Here are a few tips for portrait photography when travelling to ensure everybody involved gains from the experience:

Ask for consent

First and foremost, you need to ask for consent when taking anybody’s photograph. It is not your right and you need to respect theirs if they decline. Many people, particularly children, jump at the opportunity and can’t get enough of being in front of the camera, while for others it is culturally offensive to take images. If there is a language barrier, show them the camera and ask with a questioning ‘thumbs up’. A nod or shake of the head will usually be the internationally understood reply. If the parents of children are nearby, ask for their permission first to avoid any problems (or threats) after you have taken the shot.

Dogon Elder, Mali

Distance and consent

Sometimes distance allows you to take a photograph without invading somebody’s privacy or revealing their identity. They made be a silhouette or figure in a landscape and they are not central to the image. I think in such cases consent is not required, but if somebody starts waving aggressively at you ‘NO!’, don’t point your lens in their direction.

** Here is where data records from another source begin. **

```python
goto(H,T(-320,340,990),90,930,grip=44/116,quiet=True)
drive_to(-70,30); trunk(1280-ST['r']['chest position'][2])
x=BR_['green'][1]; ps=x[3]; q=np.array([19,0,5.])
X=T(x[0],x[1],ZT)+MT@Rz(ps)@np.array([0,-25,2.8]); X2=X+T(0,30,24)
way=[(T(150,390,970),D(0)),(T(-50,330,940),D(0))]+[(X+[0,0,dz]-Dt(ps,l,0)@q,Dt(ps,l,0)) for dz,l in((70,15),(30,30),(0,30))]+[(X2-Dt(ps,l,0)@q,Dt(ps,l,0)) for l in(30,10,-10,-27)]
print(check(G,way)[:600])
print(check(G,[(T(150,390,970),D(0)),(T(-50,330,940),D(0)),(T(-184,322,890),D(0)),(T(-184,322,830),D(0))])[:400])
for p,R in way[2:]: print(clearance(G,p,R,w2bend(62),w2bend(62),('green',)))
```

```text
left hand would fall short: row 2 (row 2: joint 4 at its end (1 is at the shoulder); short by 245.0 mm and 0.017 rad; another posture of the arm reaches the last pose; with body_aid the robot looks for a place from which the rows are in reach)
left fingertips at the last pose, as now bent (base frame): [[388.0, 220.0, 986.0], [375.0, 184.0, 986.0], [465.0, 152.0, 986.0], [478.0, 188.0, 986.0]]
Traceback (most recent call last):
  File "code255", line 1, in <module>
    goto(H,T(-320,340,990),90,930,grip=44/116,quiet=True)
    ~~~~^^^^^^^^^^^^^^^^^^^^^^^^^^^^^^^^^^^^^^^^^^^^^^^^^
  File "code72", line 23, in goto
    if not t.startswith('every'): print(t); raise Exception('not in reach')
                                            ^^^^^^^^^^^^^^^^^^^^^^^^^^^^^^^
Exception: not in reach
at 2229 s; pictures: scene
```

Petrol for sale on the side of the road, Uganda

Money talks

When asking to take somebody’s portrait, you will occasionally be asked for money and whether you agree or not is at your discretion. In some communities, particularly tribal groups, who experience what is referred to as ‘human safari’ tourism, money is often required before any photographs may be taken, or you must deal with the consequences! In my opinion this is fair enough. They are well aware that tourists return to their home countries and some earn money from the photographs they have taken, so it is only fair that the subject is getting something in exchange. In other instances I think people are just being opportunistic – there is nothing to lose asking a supposedly rich tourist for a dollar or two in exchange for your photograph. If you feel it is a fair exchange, then why not? However care does need to be taken, particularly with children, who could see it as a lucrative means of earning money and seek out tourists as an alternative to going to school. I try to straddle the line a bit and instead of paying money I will buy produce from the person if they are a vendor, or utilize their services, perhaps with a rickshaw driver, establishing a relationship built on their business, and the photograph also becomes a record of that.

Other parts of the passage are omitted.